In this tutorial, we’ll discuss the State and the Strategy patterns. Often programmers have difficulty understanding the difference between these two patterns. The main goal of this article is to highlight the differences between them and explain their intentions and applications.
2. Strategy Pattern
The primary goal of the Strategy pattern is to create a hierarchy of interchangeable algorithms. The Strategy allows the client to pick and use a particular logic or approach. The following diagram outlines the structure of the Strategy pattern, which includes the Context and interchangeable Strategies:
Suppose we have a collection of users and would like to sort them by their names for our support system and their location for the marketing system. We can identify the sorting logic directly in the client, making the code highly coupled and fragile. Also, we might have issues with adding or removing sorting algorithms.
The better approach is to use the Strategy pattern. To do this, we must identify the comparison logic and pass it to the sorting mechanism. Also, this approach would allow us to change this logic on the fly. This way, we can separate the algorithms, producing better-structured code and making it easier to implement.
The Strategy pattern hides the algorithm implementation from a Client, which simplifies it, and decouples it from Strategies, which sometimes can be complicated and require specific dependencies. Also, this pattern allows extracting the conditional logic from a Client and using polymorphism instead.
One of the problems with this pattern is that sometimes it takes work to create a uniform interface for strategies.
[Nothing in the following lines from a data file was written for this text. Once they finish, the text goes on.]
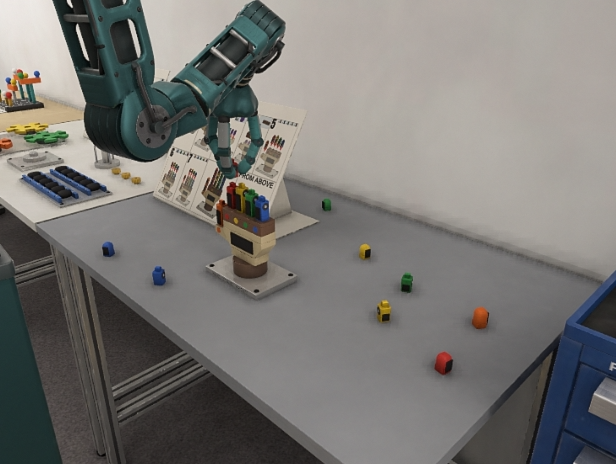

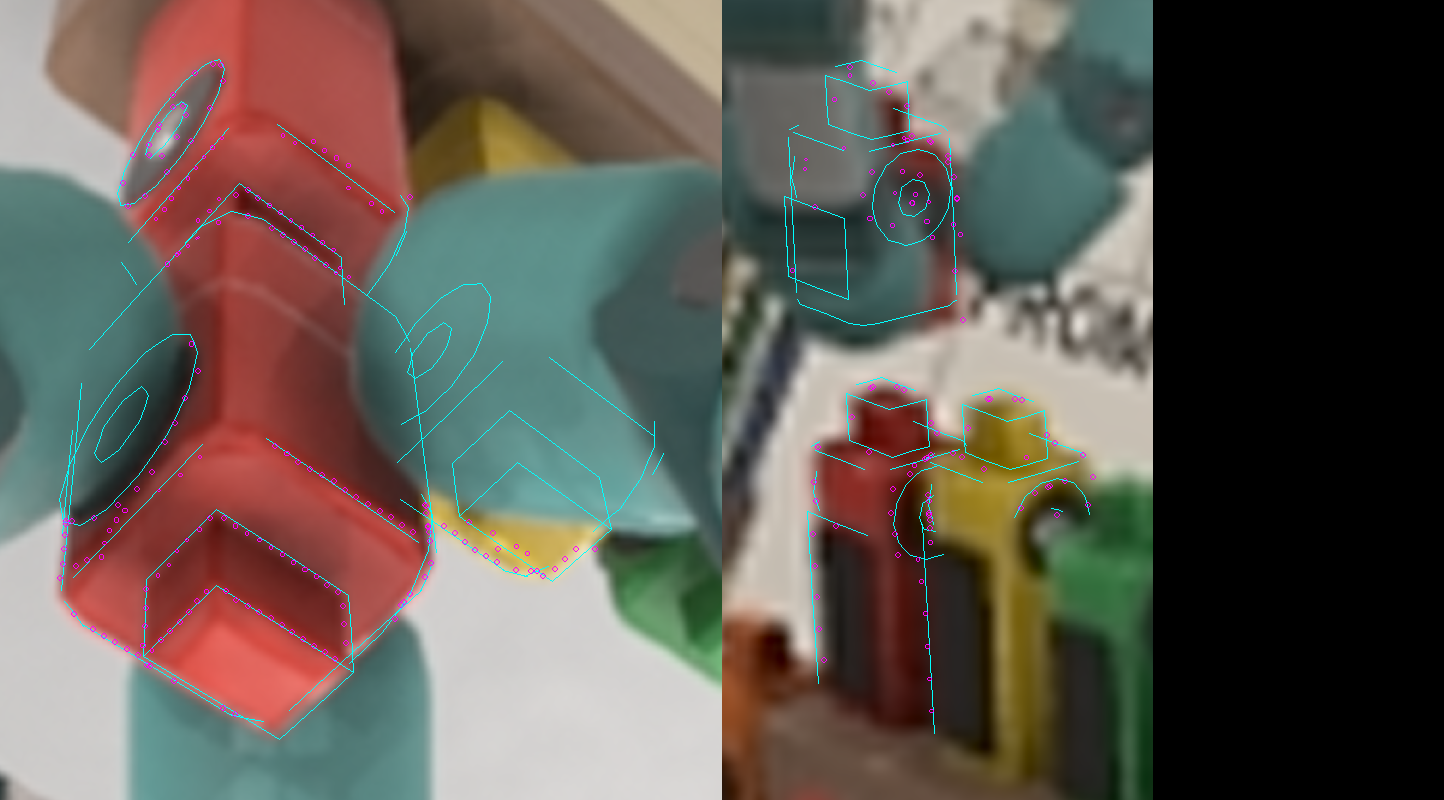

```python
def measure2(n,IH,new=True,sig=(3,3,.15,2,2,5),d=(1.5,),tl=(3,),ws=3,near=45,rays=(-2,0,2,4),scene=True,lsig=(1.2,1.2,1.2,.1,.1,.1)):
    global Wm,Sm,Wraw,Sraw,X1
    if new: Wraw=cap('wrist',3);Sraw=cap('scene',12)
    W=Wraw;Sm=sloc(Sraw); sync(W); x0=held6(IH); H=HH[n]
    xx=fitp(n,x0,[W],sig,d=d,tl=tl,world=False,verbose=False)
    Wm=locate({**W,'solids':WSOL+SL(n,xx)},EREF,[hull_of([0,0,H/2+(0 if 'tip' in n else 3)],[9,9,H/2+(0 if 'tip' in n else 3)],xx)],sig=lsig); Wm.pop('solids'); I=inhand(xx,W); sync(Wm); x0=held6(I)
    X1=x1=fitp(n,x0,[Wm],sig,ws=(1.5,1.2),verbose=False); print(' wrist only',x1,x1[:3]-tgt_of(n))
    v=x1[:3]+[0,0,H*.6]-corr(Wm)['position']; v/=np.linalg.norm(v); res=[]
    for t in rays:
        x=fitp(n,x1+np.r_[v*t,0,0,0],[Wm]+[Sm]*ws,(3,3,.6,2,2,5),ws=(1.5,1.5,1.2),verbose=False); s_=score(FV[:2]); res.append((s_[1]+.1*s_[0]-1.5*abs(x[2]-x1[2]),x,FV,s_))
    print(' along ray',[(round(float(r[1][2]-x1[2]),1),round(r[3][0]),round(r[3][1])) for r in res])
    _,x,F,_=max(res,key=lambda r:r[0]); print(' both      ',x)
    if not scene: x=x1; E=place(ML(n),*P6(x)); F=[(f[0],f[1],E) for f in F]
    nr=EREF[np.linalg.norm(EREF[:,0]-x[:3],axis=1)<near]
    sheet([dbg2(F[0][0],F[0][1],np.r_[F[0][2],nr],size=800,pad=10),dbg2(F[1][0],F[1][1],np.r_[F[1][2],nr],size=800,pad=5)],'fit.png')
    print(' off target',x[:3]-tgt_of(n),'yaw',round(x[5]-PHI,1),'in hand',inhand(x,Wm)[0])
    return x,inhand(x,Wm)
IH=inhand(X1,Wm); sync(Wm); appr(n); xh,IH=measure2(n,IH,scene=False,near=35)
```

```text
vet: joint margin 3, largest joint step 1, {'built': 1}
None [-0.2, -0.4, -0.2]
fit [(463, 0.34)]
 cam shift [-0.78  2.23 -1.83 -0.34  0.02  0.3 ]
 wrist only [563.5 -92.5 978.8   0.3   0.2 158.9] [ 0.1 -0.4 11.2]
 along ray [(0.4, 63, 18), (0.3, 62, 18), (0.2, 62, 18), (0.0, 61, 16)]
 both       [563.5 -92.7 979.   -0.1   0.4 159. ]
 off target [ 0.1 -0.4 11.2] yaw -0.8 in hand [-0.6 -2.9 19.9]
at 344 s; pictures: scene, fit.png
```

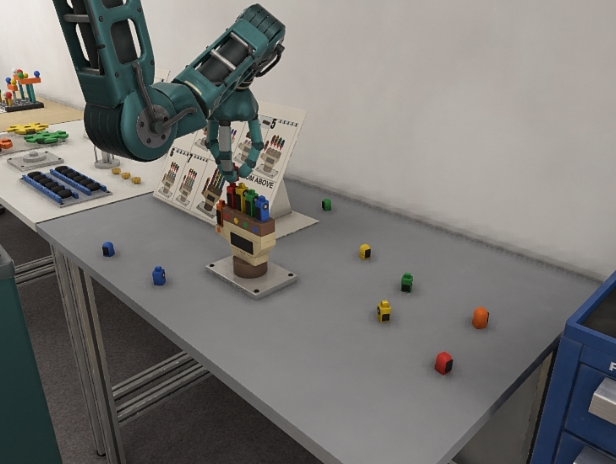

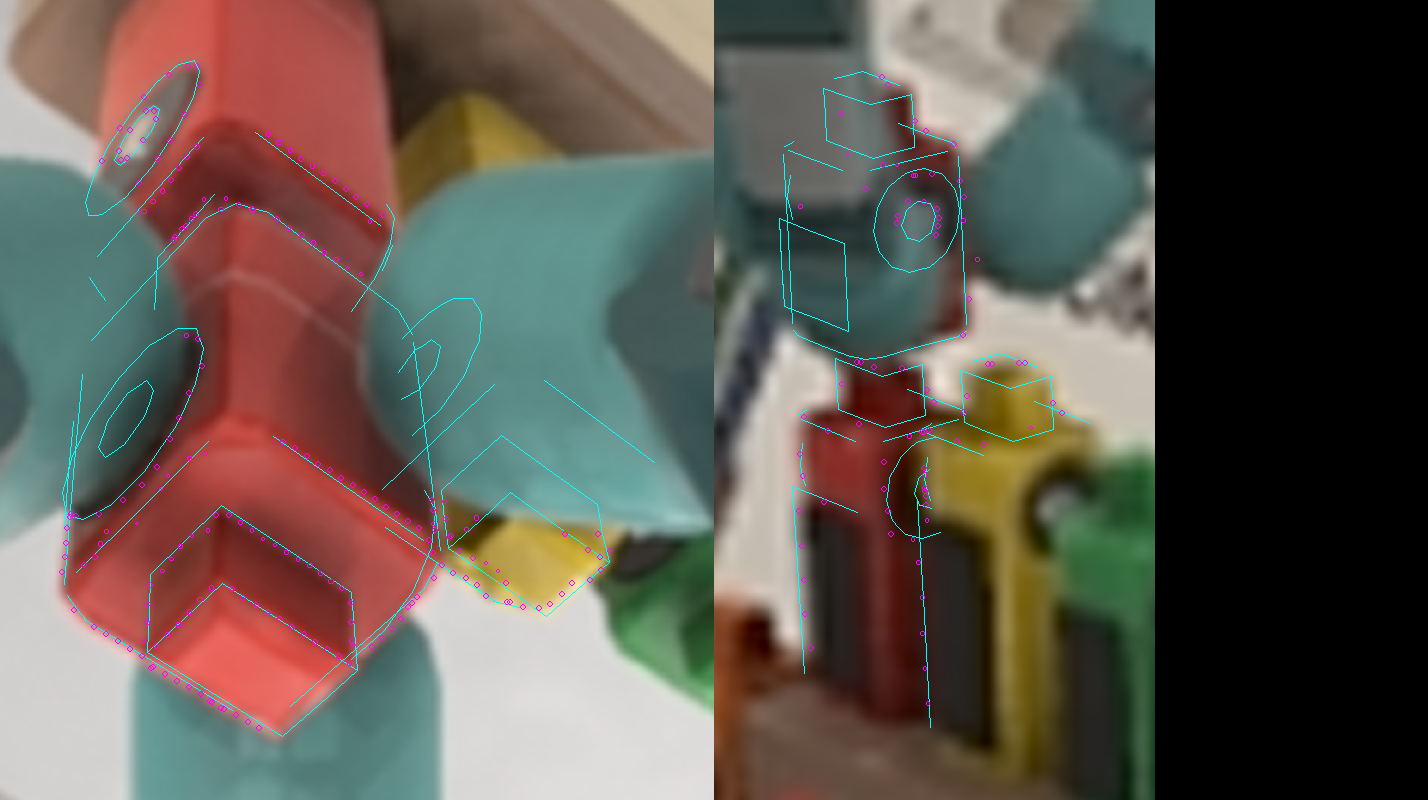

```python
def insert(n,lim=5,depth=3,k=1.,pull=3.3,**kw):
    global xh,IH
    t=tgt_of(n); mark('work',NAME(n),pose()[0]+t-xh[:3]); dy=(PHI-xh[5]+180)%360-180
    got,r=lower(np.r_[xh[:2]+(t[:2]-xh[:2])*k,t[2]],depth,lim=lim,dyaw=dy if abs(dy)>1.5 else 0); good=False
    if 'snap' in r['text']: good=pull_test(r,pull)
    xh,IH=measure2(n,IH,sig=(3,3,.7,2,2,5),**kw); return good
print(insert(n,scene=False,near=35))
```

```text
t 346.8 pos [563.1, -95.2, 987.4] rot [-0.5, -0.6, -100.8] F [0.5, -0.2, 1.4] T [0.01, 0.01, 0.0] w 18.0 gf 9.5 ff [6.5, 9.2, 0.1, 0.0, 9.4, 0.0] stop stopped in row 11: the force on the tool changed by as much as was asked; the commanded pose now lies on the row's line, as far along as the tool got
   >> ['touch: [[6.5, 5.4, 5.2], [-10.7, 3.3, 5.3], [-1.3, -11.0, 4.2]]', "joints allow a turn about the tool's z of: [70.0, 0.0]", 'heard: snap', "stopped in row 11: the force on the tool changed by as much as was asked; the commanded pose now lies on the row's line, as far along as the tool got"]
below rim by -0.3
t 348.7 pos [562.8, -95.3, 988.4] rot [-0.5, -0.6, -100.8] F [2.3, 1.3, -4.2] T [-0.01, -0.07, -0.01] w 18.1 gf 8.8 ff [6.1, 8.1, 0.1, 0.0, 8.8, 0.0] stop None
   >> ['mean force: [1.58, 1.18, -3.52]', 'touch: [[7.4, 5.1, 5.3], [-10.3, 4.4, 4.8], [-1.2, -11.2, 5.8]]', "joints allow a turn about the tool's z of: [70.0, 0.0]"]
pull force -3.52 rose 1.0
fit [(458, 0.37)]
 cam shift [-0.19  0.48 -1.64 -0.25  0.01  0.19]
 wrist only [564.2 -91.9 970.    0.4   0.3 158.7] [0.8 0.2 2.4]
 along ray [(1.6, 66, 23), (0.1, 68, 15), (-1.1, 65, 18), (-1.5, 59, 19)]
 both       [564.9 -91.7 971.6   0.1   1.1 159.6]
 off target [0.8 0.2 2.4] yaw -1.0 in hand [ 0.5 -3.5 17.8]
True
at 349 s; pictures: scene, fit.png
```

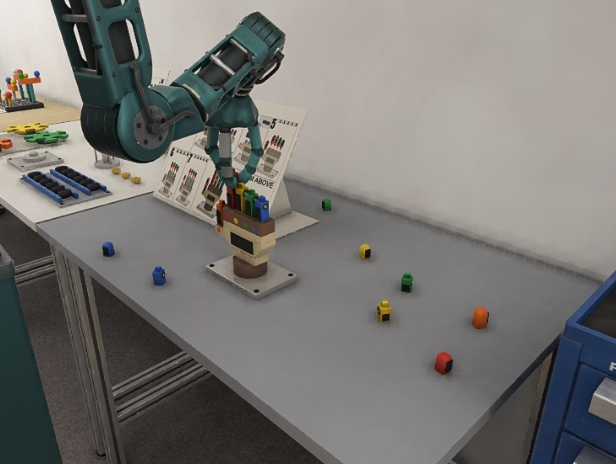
Each algorithm might operate on a different data set, and some implementations might end with the methods or the information that isn’t used.
3. State Pattern
We can think about the State pattern as a logical development of the Strategy pattern. There are a couple of prerequisites for it. First, we should have a logical state of an object which affects its behavior. Second, these states change from one to another during the object’s lifetime:
This pattern helps make the distinction between states more explicit and to avoid duplications. ATM is an excellent example of this concept. It can be in different states based on our actions. Although an ATM exposes the same interface, the actions produce different outcomes. One of the main benefits of the State pattern is to externalize the entire state behavior, which makes it easier to change it. Also, this pattern allows adding new states easier.
The State pattern commonly uses two approaches to how it changes the states. The logic can be contained in the Context and orchestrate the states, but it is usually applied only to the system where the state flow is quite simple. Another way is to use choreography and let the states decide on the direction of the flow. This more complex approach may increase the coupling between the states but simultaneously allow the creation of a very intricate system.
The State pattern technically allows us a runtime polymorphism, when it’s possible to change the behavior of the entire object in runtime by switching its state. Also, it simplifies the Context by better organizing state-switching rules. The code will be less complex if the behavior relies on states instead of a set of variables that define different aspects of an object.
4. Strategy vs. State
The UML diagrams for these patterns are almost identical, which creates confusion. However, this happens because the UML doesn’t show the intention and the behavior of the elements in action. Although the structure of the classes is quite similar, these two patterns have different goals and are used in different situations.
Let’s take a car as an example. A car can be in different states. The engine can be on, and the engine can be off. The battery can be dead. The tank can be empty, and so on. In all of these states, the car will behave differently. However, a driver can access the car’s interface: steering wheel, pedals, gears, etc. These are the states, and the entire behavior can be considered a combination of the conditions. All the states would provide a distinct behavior, which is a very convenient way to think about it.
At the same time, the car can have a gas or a diesel engine. This won’t affect the car’s behaviors or states and can be changed at some point. We can install a diesel engine in a gas car if the gas price goes up and we want to save some money. We can consider this as the Strategy we use to implement our car’s inner behavior. However, it’s not a state of a vehicle. It’s not reasonable to assume that a gas engine is a step in the lifetime of a car, and it will at some point switch to another state of being a diesel car.
Thus, the overall implementation of these two patterns is structurally the same. There are different ideas and different goals behind it. The State controls the entire object’s behavior, and it’s reasonable to think that the state will be changed at some point, either by the Context or by the States themselves.
The Strategy helps us to provide a custom behavior to some actions, which might or might not require being changed during the object’s lifetime. Strategies often are set from outside and not aware of each other as they don’t have a natural flow of changes like states have.
In this article, we learned the difference between the Strategy and the State pattern. Even though they have the same idea of changing the behavior of an object, they have different implementations and goals.